4.) Demand for a local warranty
Before finalizing your decision on the company that will install the solar panels for your home, make sure to ask them of what will happen in case you encounter problems with the equipment after it has been installed. Moreover, take note of the length of warranty. If you need to send back the item to another country for repair, then consider this as a major con and look for another company. Take note that claiming a warranty from a company outside Australia will not only be difficult. It will also be expensive. Your best bet then is to find an Australian-based solar panel installer. Aside from this, choose a company that will give you the longest possible warranty coverage of at least 10 years.
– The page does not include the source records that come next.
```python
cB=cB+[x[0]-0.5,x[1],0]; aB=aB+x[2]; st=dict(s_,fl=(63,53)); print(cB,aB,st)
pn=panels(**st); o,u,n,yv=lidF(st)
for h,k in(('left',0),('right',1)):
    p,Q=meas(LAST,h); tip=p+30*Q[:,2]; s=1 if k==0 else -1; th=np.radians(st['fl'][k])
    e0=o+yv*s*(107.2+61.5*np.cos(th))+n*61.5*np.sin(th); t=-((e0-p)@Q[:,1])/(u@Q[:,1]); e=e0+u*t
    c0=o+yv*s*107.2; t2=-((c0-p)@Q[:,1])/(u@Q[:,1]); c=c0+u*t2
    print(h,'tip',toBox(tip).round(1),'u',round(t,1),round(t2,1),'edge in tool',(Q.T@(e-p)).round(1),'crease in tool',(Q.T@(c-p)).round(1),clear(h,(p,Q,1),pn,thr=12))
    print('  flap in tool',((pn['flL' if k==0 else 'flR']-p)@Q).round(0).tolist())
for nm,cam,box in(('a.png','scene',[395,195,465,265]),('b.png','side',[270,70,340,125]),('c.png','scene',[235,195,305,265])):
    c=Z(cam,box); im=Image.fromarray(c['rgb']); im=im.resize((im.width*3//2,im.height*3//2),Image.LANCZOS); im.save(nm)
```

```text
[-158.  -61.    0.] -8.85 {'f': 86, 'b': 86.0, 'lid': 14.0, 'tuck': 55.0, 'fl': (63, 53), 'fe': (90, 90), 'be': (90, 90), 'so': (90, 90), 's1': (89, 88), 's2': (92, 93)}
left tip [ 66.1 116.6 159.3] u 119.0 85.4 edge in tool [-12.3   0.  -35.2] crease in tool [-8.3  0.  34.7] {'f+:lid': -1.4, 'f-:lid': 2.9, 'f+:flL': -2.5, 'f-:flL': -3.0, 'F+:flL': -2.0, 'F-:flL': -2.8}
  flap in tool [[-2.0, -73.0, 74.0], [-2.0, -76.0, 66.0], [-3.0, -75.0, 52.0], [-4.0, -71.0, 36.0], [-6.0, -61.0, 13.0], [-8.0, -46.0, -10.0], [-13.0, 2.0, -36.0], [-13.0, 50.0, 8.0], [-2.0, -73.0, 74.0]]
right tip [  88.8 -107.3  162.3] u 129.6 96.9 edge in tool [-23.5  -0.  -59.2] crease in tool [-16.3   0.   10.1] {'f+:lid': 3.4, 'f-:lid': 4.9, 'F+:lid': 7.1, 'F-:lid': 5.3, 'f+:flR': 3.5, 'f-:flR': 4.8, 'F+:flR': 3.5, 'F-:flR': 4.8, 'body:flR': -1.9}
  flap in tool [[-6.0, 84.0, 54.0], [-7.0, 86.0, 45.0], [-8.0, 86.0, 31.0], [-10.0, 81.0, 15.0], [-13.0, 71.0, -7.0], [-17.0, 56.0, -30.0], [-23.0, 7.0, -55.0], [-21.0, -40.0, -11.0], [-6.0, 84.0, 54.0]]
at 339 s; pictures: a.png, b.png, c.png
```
5.) Prepare and ask all possible questions
Considering solar power is a major purchase, you’ll want to do your own due diligence. There are a number of other important factors to take into account. Let’s look at a few now:

Roof orientation and inclination:

In Australia, it’s been shown that a north facing roof is best for catching the most amount of sunshine – it certainly doesn’t mean if your roof doesn’t face north you can’t use solar however. Also, don’t stress too much about the roof inclination. Ideal solar production is achieved if your roof is pitched at the same degrees as your location’s latitude. Your installer will be able to advise more on this.

Shading of your roof:

This does have a significant effect on your solar power system’s performance. Sometimes shading can’t be avoided, but ideally you’ll want your roof to be catching as much sunlight during the hours of 9am – 3pm.

Solar Panel Power Tolerance:

You should only purchase solar panels with a positive power tolerance. For example, pv panels with a power tolerance of +5% and a power rating of 190W means the panel will produce anywhere between 190W and 199.5W of electricity. If you see panels with a tolerance of +/-5% it means they can produce anywhere in the range of 181W and 199.5W – which is a big variation. Stick with positive tolerance panels for maximum efficiency.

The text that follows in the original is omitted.